Hannibal gravit quelques marches en courant, tourna la tête et attendit que sa maîtresse l'eût rejoint. Elle trouva effectivement Tommy en train de farfouiller dans les livres.

— Que fais-tu là ? demanda-t-elle. Je te croyais sorti avec Hannibal.

— Nous sommes allés jusqu'au cimetière.

— Pourquoi diable as-tu emmené ce pauvre petit chien au cimetière ? Je suis certaine que les animaux n'y sont pas spécialement les bienvenus.

— Il était en laisse. Et, de toute façon, c'est lui qui m'y a conduit, et non l'inverse.

— J'espère qu'il ne va pas prendre l'habitude d'y aller régulièrement. Ce serait très ennuyeux. Tu sais comment il est.

— En tout cas, il avait l'air de s'y plaire particulièrement. Il est très intelligent, ce chien.

— Tu veux dire entêté, je suppose.

Hannibal vint frotter sa truffe contre la jambe de sa maîtresse.

— Tu vois, reprit Tommy, il vient te dire qu'il est intelligent. Beaucoup plus que nous ne l'avons été jusqu'ici, toi et moi.

— Qu'est-ce que ça signifie ?

Mais Mr. Beresford, ignorant la question de sa femme, changea de sujet.

— Est-ce que tu t'es bien amusée ?

— Ma foi, je n'irai pas jusque-là. Néanmoins, tout le monde a été gentil envers moi.

— Je t'ai dit, il y a un instant, qu'Hannibal et moi avions fait preuve d'intelligence.

— J'avais compris que c'était Hannibal tout seul.

Tommy allongea le bras pour prendre un livre sur une étagère.

— L'Enlèvement, un autre Stevenson. Quelqu'un devait aimer particulièrement cet auteur. Il y a encore La Flèche noire, Catriona et deux ou trois autres. Offerts à Alexandre Parkinson par sa grand-mère.

— Et alors ?

— Alors, j'ai découvert sa tombe.

— Quoi ?

— Pour être tout à fait juste, c'est Hannibal qui l'a découverte, près de la porte de la sacristie. Elle n'est pas très bien entretenue, et l'inscription en est presque effacée, mais c'est bien elle. Alexandre Richard Parkinson, décédé dans sa quatorzième année.

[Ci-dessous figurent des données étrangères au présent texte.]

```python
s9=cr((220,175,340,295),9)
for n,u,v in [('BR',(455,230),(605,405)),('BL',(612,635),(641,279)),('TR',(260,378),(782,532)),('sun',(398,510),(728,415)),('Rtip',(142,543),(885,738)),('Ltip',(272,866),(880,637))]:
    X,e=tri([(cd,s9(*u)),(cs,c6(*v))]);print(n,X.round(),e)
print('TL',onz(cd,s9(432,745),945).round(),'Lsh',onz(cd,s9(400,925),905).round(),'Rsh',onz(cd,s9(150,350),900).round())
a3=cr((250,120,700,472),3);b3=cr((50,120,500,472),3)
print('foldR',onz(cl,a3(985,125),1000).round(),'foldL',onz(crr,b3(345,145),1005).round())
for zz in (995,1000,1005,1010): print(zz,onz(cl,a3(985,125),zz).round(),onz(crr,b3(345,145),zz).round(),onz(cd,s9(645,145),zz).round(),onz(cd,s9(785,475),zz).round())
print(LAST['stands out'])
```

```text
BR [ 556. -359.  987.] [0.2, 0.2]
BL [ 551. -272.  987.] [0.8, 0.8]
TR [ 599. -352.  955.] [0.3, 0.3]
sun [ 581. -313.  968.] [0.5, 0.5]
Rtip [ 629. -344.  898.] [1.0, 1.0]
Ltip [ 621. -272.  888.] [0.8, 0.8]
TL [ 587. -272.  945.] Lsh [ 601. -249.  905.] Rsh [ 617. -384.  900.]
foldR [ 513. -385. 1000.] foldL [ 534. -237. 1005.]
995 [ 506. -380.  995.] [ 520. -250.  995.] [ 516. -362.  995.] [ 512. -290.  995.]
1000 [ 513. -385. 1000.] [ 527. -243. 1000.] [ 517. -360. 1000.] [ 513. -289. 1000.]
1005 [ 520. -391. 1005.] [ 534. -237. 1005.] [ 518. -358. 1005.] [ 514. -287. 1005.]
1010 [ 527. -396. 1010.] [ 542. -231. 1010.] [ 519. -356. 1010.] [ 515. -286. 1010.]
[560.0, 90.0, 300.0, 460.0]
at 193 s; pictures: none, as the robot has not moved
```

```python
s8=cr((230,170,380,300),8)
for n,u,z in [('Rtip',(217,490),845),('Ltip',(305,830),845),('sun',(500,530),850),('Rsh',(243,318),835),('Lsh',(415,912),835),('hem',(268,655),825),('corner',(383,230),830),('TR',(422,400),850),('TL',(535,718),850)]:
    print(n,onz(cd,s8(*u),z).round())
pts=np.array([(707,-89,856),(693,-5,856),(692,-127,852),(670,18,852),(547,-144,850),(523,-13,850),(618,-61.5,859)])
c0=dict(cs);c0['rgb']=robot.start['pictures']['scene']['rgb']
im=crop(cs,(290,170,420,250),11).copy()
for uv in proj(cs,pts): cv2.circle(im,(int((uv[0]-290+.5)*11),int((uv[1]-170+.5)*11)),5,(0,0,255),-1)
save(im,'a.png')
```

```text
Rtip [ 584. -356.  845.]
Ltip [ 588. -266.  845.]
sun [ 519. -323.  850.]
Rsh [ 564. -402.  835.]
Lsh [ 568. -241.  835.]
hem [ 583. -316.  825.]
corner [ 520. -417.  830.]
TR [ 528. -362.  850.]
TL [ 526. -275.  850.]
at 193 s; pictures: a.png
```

— Quatorze ans. Pauvre gosse !

— Hannibal fouinait dans ce coin, et j'ai réussi à déchiffrer l'inscription. Puis je me suis posé une question. Je crois que… tu m'as contaminé. C'est ça le plus terrible, avec toi : quand tu t'intéresses à quelque chose, il faut toujours que tu entraînes quelqu'un dans ton sillage. Je me suis demandé s'il ne pourrait y avoir, entre la découverte du jeune Alexandre et sa mort prématurée, un rapport de cause à effet. Il s'était donné la peine de rédiger une sorte de message secret : Marie Jordan n'est pas décédée de mort naturelle. Si nous supposons que cette affirmation est l'expression de la vérité, ne crois-tu pas qu'elle a pu entraîner… euh… la mort de ce garçon ?

— Tu ne penses tout de même pas…

— Ma foi, on est en droit de s'interroger. Il est bien évident que l'inscription de la pierre tombale ne précise pas de quoi il est mort. Mais s'il savait véritablement un détail compromettant pour quelqu'un…

— Tu te fais des idées.

— Je te fais remarquer que c'est toi qui as commencé à soulever la question.

— De toute façon, ces événements sont tellement lointains que nous ne parviendrons jamais à trouver la solution de l'énigme.

— Cela remonte à peu près à l'époque où nous enquêtions sur l'affaire Jane Finn2.

Tommy et Tuppence échangèrent un regard. Leur esprit se reportait à bien des années en arrière.